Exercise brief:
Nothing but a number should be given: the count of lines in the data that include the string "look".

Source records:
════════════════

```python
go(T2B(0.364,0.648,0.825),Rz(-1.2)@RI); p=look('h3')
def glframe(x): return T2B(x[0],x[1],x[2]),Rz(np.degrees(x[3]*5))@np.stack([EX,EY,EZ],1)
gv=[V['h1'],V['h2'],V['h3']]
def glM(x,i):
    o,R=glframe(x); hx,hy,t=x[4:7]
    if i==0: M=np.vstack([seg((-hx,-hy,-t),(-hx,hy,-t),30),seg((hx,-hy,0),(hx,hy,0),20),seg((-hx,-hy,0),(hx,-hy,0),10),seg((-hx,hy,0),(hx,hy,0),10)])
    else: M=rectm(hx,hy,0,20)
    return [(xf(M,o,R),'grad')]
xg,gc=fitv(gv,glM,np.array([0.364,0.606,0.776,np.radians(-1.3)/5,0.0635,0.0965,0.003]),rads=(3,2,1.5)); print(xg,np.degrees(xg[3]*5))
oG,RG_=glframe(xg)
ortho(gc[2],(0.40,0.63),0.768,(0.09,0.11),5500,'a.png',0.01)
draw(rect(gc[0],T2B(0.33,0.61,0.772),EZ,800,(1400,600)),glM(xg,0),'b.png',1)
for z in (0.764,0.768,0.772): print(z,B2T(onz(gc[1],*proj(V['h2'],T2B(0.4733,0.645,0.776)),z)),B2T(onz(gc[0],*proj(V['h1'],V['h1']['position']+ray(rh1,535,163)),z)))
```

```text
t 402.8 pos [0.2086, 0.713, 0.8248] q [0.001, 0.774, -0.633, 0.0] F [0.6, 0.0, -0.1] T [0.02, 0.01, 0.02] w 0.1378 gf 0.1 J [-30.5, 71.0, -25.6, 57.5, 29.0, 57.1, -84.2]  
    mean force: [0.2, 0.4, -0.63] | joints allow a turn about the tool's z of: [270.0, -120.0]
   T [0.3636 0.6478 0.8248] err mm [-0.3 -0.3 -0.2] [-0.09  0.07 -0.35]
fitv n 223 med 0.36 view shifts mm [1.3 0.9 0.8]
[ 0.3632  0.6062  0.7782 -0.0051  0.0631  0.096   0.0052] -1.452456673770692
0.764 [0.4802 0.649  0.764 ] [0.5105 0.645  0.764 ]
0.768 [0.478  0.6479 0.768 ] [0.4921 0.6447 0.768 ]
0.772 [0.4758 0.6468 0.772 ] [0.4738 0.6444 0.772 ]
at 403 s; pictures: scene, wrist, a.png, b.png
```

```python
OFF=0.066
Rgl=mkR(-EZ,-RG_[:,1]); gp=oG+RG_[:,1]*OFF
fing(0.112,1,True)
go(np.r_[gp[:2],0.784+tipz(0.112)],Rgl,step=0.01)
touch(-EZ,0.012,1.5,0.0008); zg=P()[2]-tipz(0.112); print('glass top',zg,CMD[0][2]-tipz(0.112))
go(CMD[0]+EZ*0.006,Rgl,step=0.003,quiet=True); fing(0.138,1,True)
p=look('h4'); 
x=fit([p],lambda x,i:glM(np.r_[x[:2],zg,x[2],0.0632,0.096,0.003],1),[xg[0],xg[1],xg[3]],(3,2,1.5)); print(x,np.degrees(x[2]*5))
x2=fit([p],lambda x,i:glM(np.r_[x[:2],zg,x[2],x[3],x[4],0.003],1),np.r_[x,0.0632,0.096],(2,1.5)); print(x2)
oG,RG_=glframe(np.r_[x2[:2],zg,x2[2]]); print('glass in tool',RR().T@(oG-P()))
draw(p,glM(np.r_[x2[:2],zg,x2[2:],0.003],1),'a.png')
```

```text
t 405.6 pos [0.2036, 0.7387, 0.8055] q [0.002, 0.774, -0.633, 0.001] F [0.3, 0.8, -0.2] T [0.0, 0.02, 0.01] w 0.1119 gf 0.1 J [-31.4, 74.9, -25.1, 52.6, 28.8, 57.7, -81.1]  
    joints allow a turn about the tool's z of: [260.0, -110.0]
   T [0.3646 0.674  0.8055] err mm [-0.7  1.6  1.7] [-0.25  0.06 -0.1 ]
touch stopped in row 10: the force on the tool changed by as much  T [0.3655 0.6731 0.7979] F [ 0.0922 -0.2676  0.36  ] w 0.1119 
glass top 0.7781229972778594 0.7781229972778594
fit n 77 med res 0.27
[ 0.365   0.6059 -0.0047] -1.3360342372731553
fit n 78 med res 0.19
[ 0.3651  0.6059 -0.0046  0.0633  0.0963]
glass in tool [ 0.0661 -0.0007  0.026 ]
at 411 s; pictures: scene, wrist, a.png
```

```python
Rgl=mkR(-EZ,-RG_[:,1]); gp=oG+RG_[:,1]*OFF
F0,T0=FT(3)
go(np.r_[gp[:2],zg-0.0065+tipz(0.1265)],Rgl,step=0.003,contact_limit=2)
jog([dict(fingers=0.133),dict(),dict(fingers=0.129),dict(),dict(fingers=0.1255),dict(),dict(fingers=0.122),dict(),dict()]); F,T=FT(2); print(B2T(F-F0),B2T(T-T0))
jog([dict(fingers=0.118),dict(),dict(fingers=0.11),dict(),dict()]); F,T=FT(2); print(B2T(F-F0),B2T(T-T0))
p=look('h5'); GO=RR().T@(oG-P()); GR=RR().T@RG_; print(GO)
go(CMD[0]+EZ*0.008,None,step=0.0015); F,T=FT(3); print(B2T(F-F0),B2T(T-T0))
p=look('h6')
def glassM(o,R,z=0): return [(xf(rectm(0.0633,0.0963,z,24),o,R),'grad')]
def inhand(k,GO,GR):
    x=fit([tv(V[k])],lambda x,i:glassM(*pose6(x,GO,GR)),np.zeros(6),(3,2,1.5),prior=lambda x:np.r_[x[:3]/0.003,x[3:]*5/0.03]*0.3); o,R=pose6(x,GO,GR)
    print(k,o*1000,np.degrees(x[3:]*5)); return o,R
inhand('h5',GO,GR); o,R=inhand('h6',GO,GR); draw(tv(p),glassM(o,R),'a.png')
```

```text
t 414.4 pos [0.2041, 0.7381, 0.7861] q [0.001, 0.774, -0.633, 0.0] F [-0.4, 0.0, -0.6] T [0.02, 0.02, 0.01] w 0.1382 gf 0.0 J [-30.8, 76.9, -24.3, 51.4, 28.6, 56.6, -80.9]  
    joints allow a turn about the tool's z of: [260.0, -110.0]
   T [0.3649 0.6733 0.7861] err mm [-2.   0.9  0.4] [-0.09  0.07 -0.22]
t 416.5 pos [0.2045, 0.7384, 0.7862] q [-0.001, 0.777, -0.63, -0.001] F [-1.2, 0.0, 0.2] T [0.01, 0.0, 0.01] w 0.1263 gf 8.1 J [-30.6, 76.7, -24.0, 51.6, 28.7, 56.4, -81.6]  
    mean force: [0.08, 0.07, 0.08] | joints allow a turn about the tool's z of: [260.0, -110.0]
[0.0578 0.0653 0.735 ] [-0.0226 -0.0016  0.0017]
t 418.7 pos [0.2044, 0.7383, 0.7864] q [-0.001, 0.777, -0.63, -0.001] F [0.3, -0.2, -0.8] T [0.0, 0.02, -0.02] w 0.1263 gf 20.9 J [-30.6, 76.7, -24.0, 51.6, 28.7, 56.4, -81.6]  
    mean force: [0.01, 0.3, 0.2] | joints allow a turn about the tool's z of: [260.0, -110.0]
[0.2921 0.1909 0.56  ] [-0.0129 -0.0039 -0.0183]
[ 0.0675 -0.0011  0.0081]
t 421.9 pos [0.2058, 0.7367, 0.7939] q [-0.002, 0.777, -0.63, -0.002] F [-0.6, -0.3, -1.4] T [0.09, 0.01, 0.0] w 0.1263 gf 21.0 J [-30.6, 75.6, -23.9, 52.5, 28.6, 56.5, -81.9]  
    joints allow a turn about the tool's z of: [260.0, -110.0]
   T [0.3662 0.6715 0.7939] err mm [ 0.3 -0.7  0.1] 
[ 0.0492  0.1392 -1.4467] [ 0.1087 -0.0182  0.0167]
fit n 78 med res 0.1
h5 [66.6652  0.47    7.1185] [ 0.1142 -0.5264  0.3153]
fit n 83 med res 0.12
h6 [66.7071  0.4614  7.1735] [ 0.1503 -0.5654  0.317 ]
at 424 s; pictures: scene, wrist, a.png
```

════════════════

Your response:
4